ISTANBUL — Turkish novelist Elif Shafak hasn’t had a happy 12 months. Last summer, the 36-year-old spent most of her first pregnancy preparing to go on trial.

In September, three days after her daughter, Sehrazat Zelda, was born, she was acquitted of “insulting Turkishness” under the now notorious Article 301 of the Turkish penal code.

But in January, Shafak’s relief turned to fear and mourning after a Turkish nationalist youth shot dead her friend, the Turkish-Armenian editor Hrant Dink, in a crime connected to his own high-profile trials under Article 301. He wrote, in newspapers, as Shafak did in fiction, about the taboo subject of the mass killing of ethnic Armenians in Ottoman Turkey during World War I.

Shafak now has a bodyguard, as does Nobel Laureate Orhan Pamuk, another 301 defendant.

So while she should be enjoying the widely praised English-language publication of her novel, “The Bastard of Istanbul,” the writer considered to be one of Turkey’s most promising young novelists is keeping a low profile. She has also had enough of discussing politics at the expense of literature.

“I do think it is a pity that Turkish writers grab the attention of the Western world only or mainly because of political reasons. Unfortunately, a similar attention is not paid to our fiction,” she says in the measured English that has become familiar ground for her now that she has written the last two of her eight novels in the language and begun to divide her time between Turkey and the U.S., holding teaching posts in Boston, Michigan and Arizona.

“People in America and Europe knew about the book before the book was out. As a novelist, I felt troubled by this experience. I believe novels should speak for themselves,” she says.

“The Bastard of Istanbul” follows the lives of two families — one living in San Francisco, the other in Istanbul — that become intertwined when the Armenian-American stepdaughter of a Turkish man decides to explore her past by visiting his family in Istanbul. The novel examines the theme of amnesia versus memory — in this case, the Armenians’ quasi-obsession with the past and the Turks’ willful avoidance of it.

This story first appeared in the April 26, 2007 issue of WWD.  Subscribe Today.

Shafak says the theme developed from her attempts to come to terms with a lonely childhood full of hurt and separation. Born in France in 1971, she grew up the only daughter of a single Turkish mother who traveled the world in her job as a diplomat.

The rupture from what society Shafak had at each new posting and the lack of a family turned her into an avid reader of a range of writers, from Balzac to Paul Auster and the mystic Rumi. Her love of literature developed into love of expressive language on its own merits. Shafak insists, in the face of strong modernist Turkish disapproval, on using old Persian and Arabic words that had been purged after the Ottoman Empire became a republic in the early 20th century.

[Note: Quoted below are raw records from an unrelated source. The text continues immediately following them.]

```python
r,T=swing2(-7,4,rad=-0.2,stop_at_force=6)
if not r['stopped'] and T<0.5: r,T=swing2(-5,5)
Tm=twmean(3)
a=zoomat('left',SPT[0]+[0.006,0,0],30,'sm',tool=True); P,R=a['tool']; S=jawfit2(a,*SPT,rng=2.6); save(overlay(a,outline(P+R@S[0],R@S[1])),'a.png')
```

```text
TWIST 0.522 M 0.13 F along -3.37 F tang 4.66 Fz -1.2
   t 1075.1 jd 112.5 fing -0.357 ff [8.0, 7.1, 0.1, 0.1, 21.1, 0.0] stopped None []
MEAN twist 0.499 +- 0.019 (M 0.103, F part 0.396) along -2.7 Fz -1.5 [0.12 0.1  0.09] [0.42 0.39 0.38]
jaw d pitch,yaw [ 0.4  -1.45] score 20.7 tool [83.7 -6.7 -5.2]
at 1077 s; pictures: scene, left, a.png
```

“My starting point [for the novel] was a simple question: If the past is gloomy, if it is heavily loaded, is it worth knowing more about it, or is it better to move on and let the bygones be bygones?” she says.

“My childhood was gloomy, too, and remembering always hurt, so I avoided it,” Shafak continues. “There came a point in my life when I realized that without memory of the past, you cannot possibly mature. This is true for individuals and for nations. And yet at the same time, if you stick to the past all the time, you cannot move forward and will find yourself in a loop of repetitions.”

The main thrust of the story is carried by a cast of often eccentric women, including a quartet of fearsome sisters in a Turkish family whose men just happened to die off, leaving the women to seek the story of their past.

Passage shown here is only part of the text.